La facture annuelle pour la Belgique s’élèverait à 7,2 milliards d’euros (2,3 % du produit intérieur brut, lire tableau). L’ardoise se ventile différemment selon les trois régions. La Flandre perdrait 1,25 milliard par an dans l’aventure, contre 1,06 à Bruxelles. Mais c’est la Wallonie qui, en cas d’autonomie – et sans Bruxelles, donc –, serait la victime la plus lourde de l’éclatement du pays. Selon l’expert flamand, l’économie wallonne connaîtrait un recul équivalent à 6 % de son PNB. Chaque année, son budget serait amputé de 4,89 milliards. Une tuile qui s’explique surtout par le démantèlement des transferts de la Flandre vers le Sud du pays, dans la foulée de la fin du pays.
C’est le premier constat dressé par Rudy Aernoudt : dans un tel scénario, le Wallon perd sa culotte. Plus précisément, a calculé Aernoudt, en fonction de la population des deux plus grandes régions du pays, chaque Wallon perdrait 1.400 euros par an contre 200 euros pour un Flamand. « J’ai calculé que le nombre de Wallons qu’une scission plongera sous le seuil de pauvreté passera de 16 à 27 %. A politique inchangée. Car un tel scénario contraindra les décideurs wallons, pour équilibrer leur budget, à limiter l’octroi des allocations de chômage dans le temps, par exemple. Mais cela, cela relève du politique. Moi, je livre les chiffres », souligne Aernoudt.

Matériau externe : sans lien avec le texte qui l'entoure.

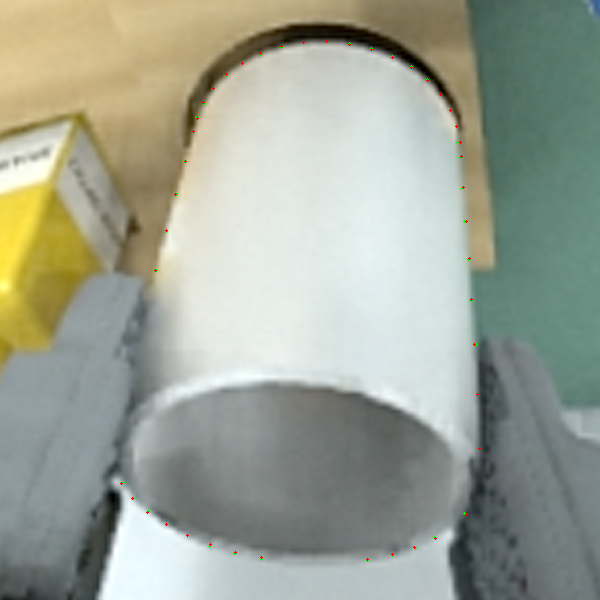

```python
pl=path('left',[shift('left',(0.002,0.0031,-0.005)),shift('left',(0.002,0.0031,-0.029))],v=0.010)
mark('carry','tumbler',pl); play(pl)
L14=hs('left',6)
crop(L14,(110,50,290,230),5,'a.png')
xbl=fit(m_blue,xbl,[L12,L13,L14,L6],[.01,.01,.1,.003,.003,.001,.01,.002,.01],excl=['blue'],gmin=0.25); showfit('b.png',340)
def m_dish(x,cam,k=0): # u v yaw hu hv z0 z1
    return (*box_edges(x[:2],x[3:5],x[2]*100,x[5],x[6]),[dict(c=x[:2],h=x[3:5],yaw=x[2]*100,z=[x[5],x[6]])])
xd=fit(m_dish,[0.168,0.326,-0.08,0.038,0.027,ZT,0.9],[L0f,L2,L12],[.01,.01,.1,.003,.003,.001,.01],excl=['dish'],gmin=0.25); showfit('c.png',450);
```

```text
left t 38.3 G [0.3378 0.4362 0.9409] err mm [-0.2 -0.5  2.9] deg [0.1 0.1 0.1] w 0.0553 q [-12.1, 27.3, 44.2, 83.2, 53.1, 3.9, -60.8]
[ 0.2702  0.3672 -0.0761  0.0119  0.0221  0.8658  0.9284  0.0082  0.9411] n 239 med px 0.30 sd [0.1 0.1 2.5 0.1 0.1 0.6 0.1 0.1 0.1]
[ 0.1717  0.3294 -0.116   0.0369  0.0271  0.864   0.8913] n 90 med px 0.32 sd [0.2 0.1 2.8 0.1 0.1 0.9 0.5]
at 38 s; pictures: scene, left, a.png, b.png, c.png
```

Mais si la facture est particulièrement plus élevée au Sud qu’au Nord, chaque Région paiera un tribut, chaque année, pour son indépendance.
Aernoudt a aussi établi un second scénario, aux antipodes du premier, celui du maintien et de la reconstruction d’un Etat fédéral performant, au moins aussi compétitif, économiquement, que ses voisins immédiats. Un Etat qui mette en place des collaborations interrégionales réellement efficaces et qui élimine les chevauchements de compétences. Un Etat qui, aussi, gommerait les énormes disparités entre les taux de chômages régionaux. « Cela veut dire que 100.000 des 200.000 chômeurs wallons devraient, en tout cas, à terme, accepter d’occuper les 150.000 emplois vacants en Flandre. Il n’y a, économiquement, aucune raison qui justifie, dans un si petit pays que le nôtre, de telles divergences régionales en matière d’emploi. »

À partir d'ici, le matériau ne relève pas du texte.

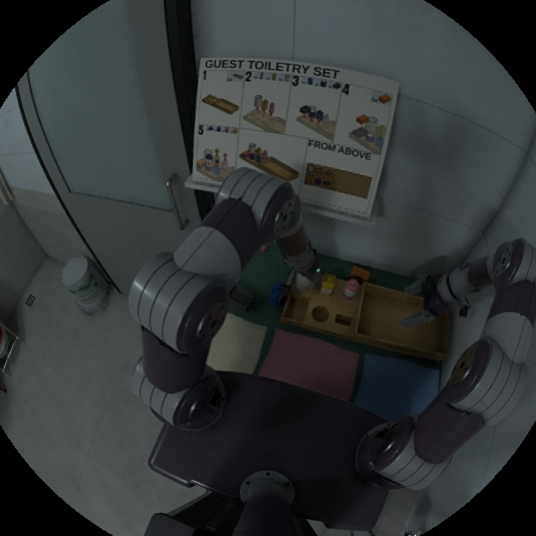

Ce second scénario permettrait d’épargner, annuellement, grâce à une politique plus efficiente, la bagatelle de 14 milliards d’euros annuels, dont la moitié profiterait à la seule Flandre. Mais la Wallonie, avec 4 milliards générés et Bruxelles, avec 3 milliards, sortiraient elles aussi gagnantes de la mise en place d’un Etat fédéral plus efficient. Et qui, aujourd’hui, ne l’est pas, précise Aernoudt, « parce qu’il préfère l’immobilisme et le statu quo ».
Pour expliquer la hauteur de la facture que paierait chacune des régions devenues autonomes, Aernoudt part de l’hypothèse que la scission du pays mettra automatiquement fin aux transferts Nord-Sud. Elle n’est pas neutre. Selon les chiffres publiés par l’administration flamande du Budget et des Finances (Abafim), la Flandre transfère chaque année 5,4 milliards aux deux autres régions : 4 milliards vers la Wallonie, 1,4 milliard vers Bruxelles. Mais Aernoudt affine ses chiffres à la lumière des corrections apportées de manière unanime, en décembre 2006, par des professeurs d’université francophones et flamands. Ces chiffres, peu commentés à l’époque, se réfèrent au droit international. Ainsi, les revenus des travailleurs sont calculés en fonction du lieu de travail et non de leur domicile. Les salaires des fonctionnaires fédéraux ne sont pas pris en compte et le calcul des recettes en sécurité sociale est revu selon de nouveaux critères. En bout de course, ces corrections font fondre les transferts flamands de 5,4 à 1,6 milliard. Bruxelles devient la vache à lait en transférant 3 milliards vers la Wallonie qui, au total, obtient 4,6 milliards.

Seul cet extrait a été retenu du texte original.